The Average Gamer

Damage Inc: Pacific Squadron Single-Player Review (360)

The first thing that came to mind when I heard about Damage Inc: Pacific Squadron WWII was “Can you drop the bomb on Hiroshima?” I am a bad person.

Set in the Pacific during the US’s entry into World War II (it’s right there in the title), this game is about dogfighting. Lots of dogfighting. Sometimes you’ll be shooting jeeps on a beach, sometimes you’ll be blowing up destroyer ships but mostly you’ll be dogfighting.

It’s fun for a while. The arcade mode defies physics well enough that all but the most inept pilots can get by. There’s a handy “War Speed” button to quickly close long distances and a useful slow-motion zoom feature for precision aiming. But five or six missions in and it all starts to feel a little too superficial.

I’m loath to say it’s too easy. It is easy on normal mode but every two or three missions, what promises to be just another short recon flight gets extended and extended to a 40-minute monster.

You’ll finish your objective and lo, there are more planes on the horizon. Take them out and oh no! Destroyers have been spotted just off the coast. Its keeps you on your toes and yes, it’s probably a reasonable representation of what actually happened to pilots but it stops being fun long before the mission is over. At least the checkpoints are well-placed so if you do crash into the sea, you haven’t lost much progress.

The designers have chosen to put the zoom, the throttle and the trigger all on the right side of the controller, so these epic missions invariably leave me with a painful and cramped hand. Published by accessories producer Mad Catz, it’s easy to dismiss the game as an excuse to flog some specialist hardware. You’d probably be right.

You can buy Damage Inc. on its own or with a bundled Xbox 360 joystick from Saitek at just under twice the price. Our bundled joystick has a permanent yaw to the left, even after we reasssembled it several times. If only it came with a team of engineers to perform maintenance after every flight.

I consulted with Nick Silversides, our resident flight expert, for the “simulator” mode:

After plugging in the flight stick and setting the game to simulator (in-cockpit view) I was expecting a flight sim experience. It didn’t start off well as I was congratulated on my take-off while still picking up speed down the runway. The flight model was so basic it didn’t really matter what speed or angle of attack I used, I was going to take off.

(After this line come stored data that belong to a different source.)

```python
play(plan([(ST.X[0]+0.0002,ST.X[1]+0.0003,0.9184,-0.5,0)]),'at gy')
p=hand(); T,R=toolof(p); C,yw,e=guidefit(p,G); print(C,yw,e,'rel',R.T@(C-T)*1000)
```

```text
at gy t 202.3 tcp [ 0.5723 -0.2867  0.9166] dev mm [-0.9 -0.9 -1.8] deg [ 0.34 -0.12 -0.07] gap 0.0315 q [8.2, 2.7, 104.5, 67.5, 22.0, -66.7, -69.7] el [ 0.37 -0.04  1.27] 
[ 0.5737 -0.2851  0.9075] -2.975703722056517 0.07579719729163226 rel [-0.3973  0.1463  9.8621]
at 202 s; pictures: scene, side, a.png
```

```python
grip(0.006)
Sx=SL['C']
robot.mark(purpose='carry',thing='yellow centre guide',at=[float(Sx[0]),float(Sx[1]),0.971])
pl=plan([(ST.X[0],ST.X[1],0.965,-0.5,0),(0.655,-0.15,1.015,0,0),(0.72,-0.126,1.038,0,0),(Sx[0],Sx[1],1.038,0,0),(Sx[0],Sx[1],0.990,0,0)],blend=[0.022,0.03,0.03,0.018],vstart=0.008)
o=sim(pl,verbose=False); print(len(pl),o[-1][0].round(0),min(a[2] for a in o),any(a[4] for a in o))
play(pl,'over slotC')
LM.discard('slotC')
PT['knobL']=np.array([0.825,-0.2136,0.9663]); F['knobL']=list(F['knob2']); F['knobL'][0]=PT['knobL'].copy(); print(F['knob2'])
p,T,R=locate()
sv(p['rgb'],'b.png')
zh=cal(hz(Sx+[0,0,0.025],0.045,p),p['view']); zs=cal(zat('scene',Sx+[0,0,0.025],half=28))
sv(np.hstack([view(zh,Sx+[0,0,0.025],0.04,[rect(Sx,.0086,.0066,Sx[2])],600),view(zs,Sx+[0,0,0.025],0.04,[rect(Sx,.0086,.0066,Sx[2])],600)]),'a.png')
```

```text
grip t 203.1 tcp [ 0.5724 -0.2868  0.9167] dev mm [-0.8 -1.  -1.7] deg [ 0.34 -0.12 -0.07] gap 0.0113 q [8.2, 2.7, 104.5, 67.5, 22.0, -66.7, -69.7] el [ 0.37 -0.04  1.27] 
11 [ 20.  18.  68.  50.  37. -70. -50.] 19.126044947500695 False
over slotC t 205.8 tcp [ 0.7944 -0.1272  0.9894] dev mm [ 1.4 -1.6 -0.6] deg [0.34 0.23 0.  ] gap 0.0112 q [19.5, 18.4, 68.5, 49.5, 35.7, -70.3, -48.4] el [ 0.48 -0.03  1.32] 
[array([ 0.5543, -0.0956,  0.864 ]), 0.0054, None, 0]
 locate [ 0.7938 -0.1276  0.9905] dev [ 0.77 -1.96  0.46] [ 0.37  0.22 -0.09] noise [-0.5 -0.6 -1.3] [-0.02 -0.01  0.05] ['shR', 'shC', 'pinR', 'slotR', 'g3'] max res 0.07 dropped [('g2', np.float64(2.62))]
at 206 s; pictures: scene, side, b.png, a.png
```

Shortly after leaving the ground I started a turn to the right. I breezed passed a 45 degree angle of bank without a hint of nose or airspeed drop. Even at 90 degrees, pulling back hard on the stick and decreasing the engine power there was no audible stall warning and no air buffeting to shake the plane as you’d expect.

The flight stick itself, while providing more comfortable experience when activating the slow-mo feature and a giving a meatier feel to firing the machine gun with the trigger on the stick, was otherwise disappointing. Everything felt loose. My handling of the aircraft would have made even the pilots with an iron-clad stomach sick as I see-sawed left and right trying to roll-out onto the correct heading. Or at least on an imaginary heading as none of the in-cockpit instruments had hands to give me any information. They were all purely for show.

The game’s historical setting comes through in the cut scenes. Between missions you get a nice summary of the US version of WWII coupled with some overly-long character building clichés about little Bobby going to war and learning about the big bad world.

The in-game setting, however, feels very generic. Your all-American commanding officer never gets more colourful than calling the opposition “Japs” and the beach islands are pretty, but there’s nothing outstanding about them.

You never need to use the landscape for navigation and there’s nothing there to appreciate, so after half a dozen missions, it all just blurs together into a fog of green ground, blue sky and yellow target triangles.

I don’t know who Damage Inc: Pacific Squadron WWII is made for. The wide range of plane models is nice, yet the handling and physics are very basic. Watching a tough ship finally explode after a series of long strafing runs is satisfying although I learned quite by accident that you can survive head-on collisions with other planes. Taking off and landing in fields, aircraft carriers and proper airports sounds entertaining but the lack of detail makes them all feel the same. There are no giant cables ready to catch your plane on a carrier, no men with orange sticks to wave you in. You just touch down and poof, mission over. The game is casually fun, but in no way compelling.

And no, you can’t drop the bomb on Hiroshima.

Damage Inc: Pacific Squadron WWII is out now on Xbox 360 and PlayStation 3.